А еще мы любили дядю Егора за то, что он мастерил нам игрушки. После того как работа в цветнике заканчивалась, он делал нам машины, планеры, самокаты. Мы подавали ему нож, молоток, гвозди и, затаив дыхание, следили за тем, как обыкновенные дощечки превращаются в его руках в замечательные вещи, которые он дарил нам, как добрый сказочный волшебник.

Однажды, когда я еще не учился в школе, помню, целый день шел дождь. К вечеру прояснилось, по нашей улице бежали веселые ручьи. Дядя Егор сделал нам водяную мельницу. Мы перегородили ручей плотиной и установили мельницу.
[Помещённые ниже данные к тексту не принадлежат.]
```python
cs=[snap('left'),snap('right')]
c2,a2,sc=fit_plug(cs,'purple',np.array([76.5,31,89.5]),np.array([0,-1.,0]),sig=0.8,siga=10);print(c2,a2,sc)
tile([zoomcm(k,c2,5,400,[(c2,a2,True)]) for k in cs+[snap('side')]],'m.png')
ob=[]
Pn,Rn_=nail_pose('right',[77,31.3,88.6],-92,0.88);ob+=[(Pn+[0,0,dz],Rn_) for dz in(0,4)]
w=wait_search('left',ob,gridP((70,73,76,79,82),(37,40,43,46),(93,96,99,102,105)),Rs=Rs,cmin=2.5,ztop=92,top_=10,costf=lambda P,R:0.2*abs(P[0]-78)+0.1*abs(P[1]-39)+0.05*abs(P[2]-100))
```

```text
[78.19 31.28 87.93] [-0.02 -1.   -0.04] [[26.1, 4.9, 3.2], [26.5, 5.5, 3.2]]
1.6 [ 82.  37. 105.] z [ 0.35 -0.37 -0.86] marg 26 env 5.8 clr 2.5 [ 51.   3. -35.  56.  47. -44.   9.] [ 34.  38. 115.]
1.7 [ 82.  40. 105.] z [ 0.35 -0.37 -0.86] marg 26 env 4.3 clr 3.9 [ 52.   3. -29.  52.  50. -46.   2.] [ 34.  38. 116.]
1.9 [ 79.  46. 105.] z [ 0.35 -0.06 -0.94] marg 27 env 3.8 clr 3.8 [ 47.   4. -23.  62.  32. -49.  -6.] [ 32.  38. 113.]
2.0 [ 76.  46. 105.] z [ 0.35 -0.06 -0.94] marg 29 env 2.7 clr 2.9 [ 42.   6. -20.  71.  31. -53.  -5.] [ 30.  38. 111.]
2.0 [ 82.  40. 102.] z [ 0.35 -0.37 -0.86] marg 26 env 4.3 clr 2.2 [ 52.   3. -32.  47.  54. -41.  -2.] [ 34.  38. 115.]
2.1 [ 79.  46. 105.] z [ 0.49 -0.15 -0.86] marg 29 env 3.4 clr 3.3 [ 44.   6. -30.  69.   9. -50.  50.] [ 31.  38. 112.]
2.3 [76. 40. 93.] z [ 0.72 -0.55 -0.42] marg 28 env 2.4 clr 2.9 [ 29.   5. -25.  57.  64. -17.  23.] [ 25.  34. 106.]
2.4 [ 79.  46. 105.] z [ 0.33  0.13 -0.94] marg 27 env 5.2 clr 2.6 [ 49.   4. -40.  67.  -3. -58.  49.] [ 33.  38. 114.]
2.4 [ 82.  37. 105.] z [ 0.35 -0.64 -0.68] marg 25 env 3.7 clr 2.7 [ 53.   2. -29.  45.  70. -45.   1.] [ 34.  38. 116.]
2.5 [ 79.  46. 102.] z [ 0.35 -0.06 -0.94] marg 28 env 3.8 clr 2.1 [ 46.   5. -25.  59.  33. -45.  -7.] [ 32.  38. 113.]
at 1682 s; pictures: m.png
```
Вода ударила в лопасти колеса, оно начало крутиться, и мы, промокшие, перемазанные, хлопали от радости в ладоши, как будто сидели в цирке.

Дядя Егор и тетя Таня часто заходили к нам, особенно после того, как мама подружилась с теткой Серафимой. Они приглашали маму в кино, в театр, подолгу разговаривали с ней. А незадолго до моего возвращения домой дядя Егор получил новую трехкомнатную квартиру. И он предложил маме перебраться к ним и занять самую большую, самую светлую комнату.